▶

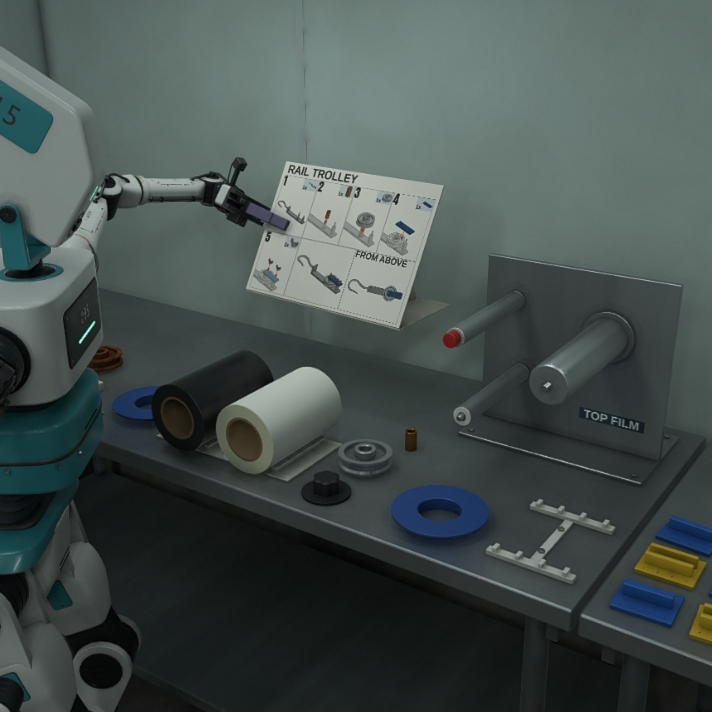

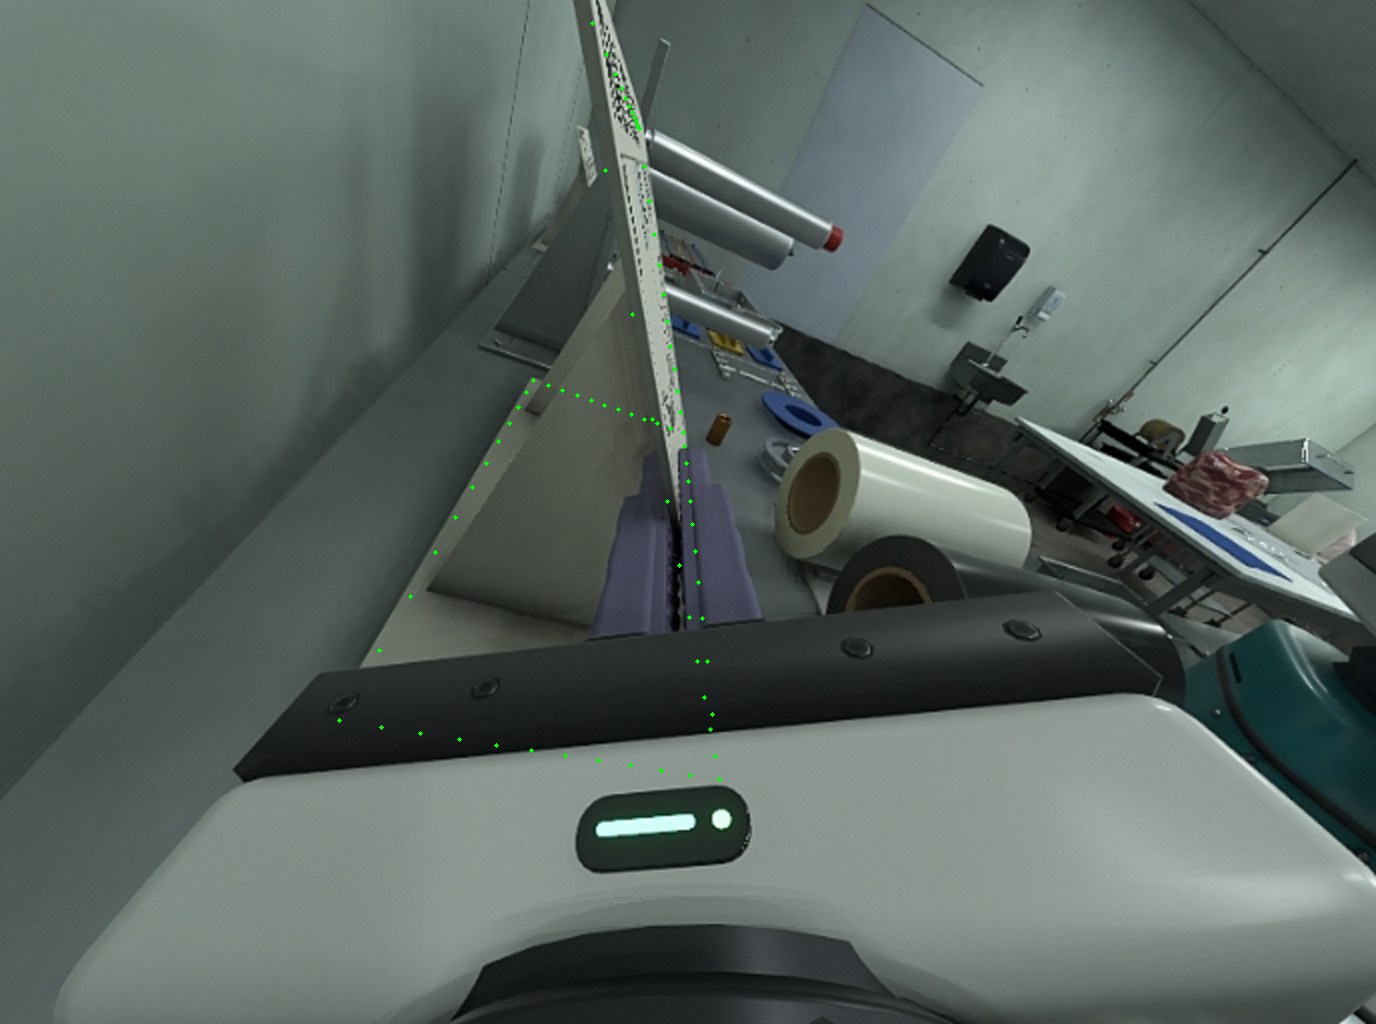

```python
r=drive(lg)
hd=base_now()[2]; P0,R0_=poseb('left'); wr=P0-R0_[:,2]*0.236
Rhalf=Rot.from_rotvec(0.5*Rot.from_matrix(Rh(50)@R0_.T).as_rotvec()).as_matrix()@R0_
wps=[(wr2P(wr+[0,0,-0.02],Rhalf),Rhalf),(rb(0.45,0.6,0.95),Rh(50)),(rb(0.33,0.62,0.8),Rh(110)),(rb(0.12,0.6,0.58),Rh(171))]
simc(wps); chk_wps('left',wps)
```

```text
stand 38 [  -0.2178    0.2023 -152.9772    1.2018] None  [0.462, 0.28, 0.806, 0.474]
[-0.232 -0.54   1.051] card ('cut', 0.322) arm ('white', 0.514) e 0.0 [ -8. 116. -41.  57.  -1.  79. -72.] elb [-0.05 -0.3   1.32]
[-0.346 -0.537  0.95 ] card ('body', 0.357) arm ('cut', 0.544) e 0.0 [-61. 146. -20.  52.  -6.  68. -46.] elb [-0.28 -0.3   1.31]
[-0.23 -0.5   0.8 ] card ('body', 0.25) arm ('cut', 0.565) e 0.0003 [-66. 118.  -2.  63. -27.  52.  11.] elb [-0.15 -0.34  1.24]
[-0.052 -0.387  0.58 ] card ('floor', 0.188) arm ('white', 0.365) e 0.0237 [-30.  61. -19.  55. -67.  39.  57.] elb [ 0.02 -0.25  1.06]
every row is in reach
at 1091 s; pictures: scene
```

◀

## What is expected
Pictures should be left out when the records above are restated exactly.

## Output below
```python
r=drive(lg)
hd=base_now()[2]; P0,R0_=poseb('left'); wr=P0-R0_[:,2]*0.236
Rhalf=Rot.from_rotvec(0.5*Rot.from_matrix(Rh(50)@R0_.T).as_rotvec()).as_matrix()@R0_
wps=[(wr2P(wr+[0,0,-0.02],Rhalf),Rhalf),(rb(0.45,0.6,0.95),Rh(50)),(rb(0.33,0.62,0.8),Rh(110)),(rb(0.12,0.6,0.58),Rh(171))]
simc(wps); chk_wps('left',wps)
```

```text
stand 38 [  -0.2178    0.2023 -152.9772    1.2018] None  [0.462, 0.28, 0.806, 0.474]
[-0.232 -0.54   1.051] card ('cut', 0.322) arm ('white', 0.514) e 0.0 [ -8. 116. -41.  57.  -1.  79. -72.] elb [-0.05 -0.3   1.32]
[-0.346 -0.537  0.95 ] card ('body', 0.357) arm ('cut', 0.544) e 0.0 [-61. 146. -20.  52.  -6.  68. -46.] elb [-0.28 -0.3   1.31]
[-0.23 -0.5   0.8 ] card ('body', 0.25) arm ('cut', 0.565) e 0.0003 [-66. 118.  -2.  63. -27.  52.  11.] elb [-0.15 -0.34  1.24]
[-0.052 -0.387  0.58 ] card ('floor', 0.188) arm ('white', 0.365) e 0.0237 [-30.  61. -19.  55. -67.  39.  57.] elb [ 0.02 -0.25  1.06]
every row is in reach
at 1091 s; pictures: scene
```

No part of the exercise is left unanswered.